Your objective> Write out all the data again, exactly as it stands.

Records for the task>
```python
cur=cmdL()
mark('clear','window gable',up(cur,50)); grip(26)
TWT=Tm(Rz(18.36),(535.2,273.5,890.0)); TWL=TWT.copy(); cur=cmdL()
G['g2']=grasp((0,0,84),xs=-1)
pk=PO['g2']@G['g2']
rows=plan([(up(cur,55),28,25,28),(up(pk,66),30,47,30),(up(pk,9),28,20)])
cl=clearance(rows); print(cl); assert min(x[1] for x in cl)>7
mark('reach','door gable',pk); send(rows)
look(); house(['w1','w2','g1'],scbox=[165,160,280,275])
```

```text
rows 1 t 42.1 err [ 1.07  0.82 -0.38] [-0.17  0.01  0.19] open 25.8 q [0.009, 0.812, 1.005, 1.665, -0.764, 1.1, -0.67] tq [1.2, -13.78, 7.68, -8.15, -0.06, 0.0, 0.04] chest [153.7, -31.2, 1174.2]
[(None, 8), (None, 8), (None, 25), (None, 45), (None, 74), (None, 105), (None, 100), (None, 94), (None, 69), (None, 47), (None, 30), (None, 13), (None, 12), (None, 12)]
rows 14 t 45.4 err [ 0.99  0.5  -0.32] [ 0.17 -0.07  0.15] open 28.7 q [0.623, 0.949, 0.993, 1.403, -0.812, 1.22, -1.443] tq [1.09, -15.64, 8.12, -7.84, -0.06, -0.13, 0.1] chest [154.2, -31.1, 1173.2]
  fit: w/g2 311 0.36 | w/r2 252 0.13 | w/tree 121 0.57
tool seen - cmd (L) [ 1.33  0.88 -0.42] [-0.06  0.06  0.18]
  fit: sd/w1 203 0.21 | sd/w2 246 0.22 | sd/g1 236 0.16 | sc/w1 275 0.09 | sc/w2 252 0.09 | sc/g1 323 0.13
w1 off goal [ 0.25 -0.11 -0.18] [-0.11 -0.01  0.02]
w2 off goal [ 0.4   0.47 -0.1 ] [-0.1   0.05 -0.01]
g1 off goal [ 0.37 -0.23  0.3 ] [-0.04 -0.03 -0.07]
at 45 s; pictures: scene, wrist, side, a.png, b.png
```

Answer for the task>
```python
cur=cmdL()
mark('clear','window gable',up(cur,50)); grip(26)
TWT=Tm(Rz(18.36),(535.2,273.5,890.0)); TWL=TWT.copy(); cur=cmdL()
G['g2']=grasp((0,0,84),xs=-1)
pk=PO['g2']@G['g2']
rows=plan([(up(cur,55),28,25,28),(up(pk,66),30,47,30),(up(pk,9),28,20)])
cl=clearance(rows); print(cl); assert min(x[1] for x in cl)>7
mark('reach','door gable',pk); send(rows)
look(); house(['w1','w2','g1'],scbox=[165,160,280,275])
```

```text
rows 1 t 42.1 err [ 1.07  0.82 -0.38] [-0.17  0.01  0.19] open 25.8 q [0.009, 0.812, 1.005, 1.665, -0.764, 1.1, -0.67] tq [1.2, -13.78, 7.68, -8.15, -0.06, 0.0, 0.04] chest [153.7, -31.2, 1174.2]
[(None, 8), (None, 8), (None, 25), (None, 45), (None, 74), (None, 105), (None, 100), (None, 94), (None, 69), (None, 47), (None, 30), (None, 13), (None, 12), (None, 12)]
rows 14 t 45.4 err [ 0.99  0.5  -0.32] [ 0.17 -0.07  0.15] open 28.7 q [0.623, 0.949, 0.993, 1.403, -0.812, 1.22, -1.443] tq [1.09, -15.64, 8.12, -7.84, -0.06, -0.13, 0.1] chest [154.2, -31.1, 1173.2]
  fit: w/g2 311 0.36 | w/r2 252 0.13 | w/tree 121 0.57
tool seen - cmd (L) [ 1.33  0.88 -0.42] [-0.06  0.06  0.18]
  fit: sd/w1 203 0.21 | sd/w2 246 0.22 | sd/g1 236 0.16 | sc/w1 275 0.09 | sc/w2 252 0.09 | sc/g1 323 0.13
w1 off goal [ 0.25 -0.11 -0.18] [-0.11 -0.01  0.02]
w2 off goal [ 0.4   0.47 -0.1 ] [-0.1   0.05 -0.01]
g1 off goal [ 0.37 -0.23  0.3 ] [-0.04 -0.03 -0.07]
at 45 s; pictures: scene, wrist, side, a.png, b.png
```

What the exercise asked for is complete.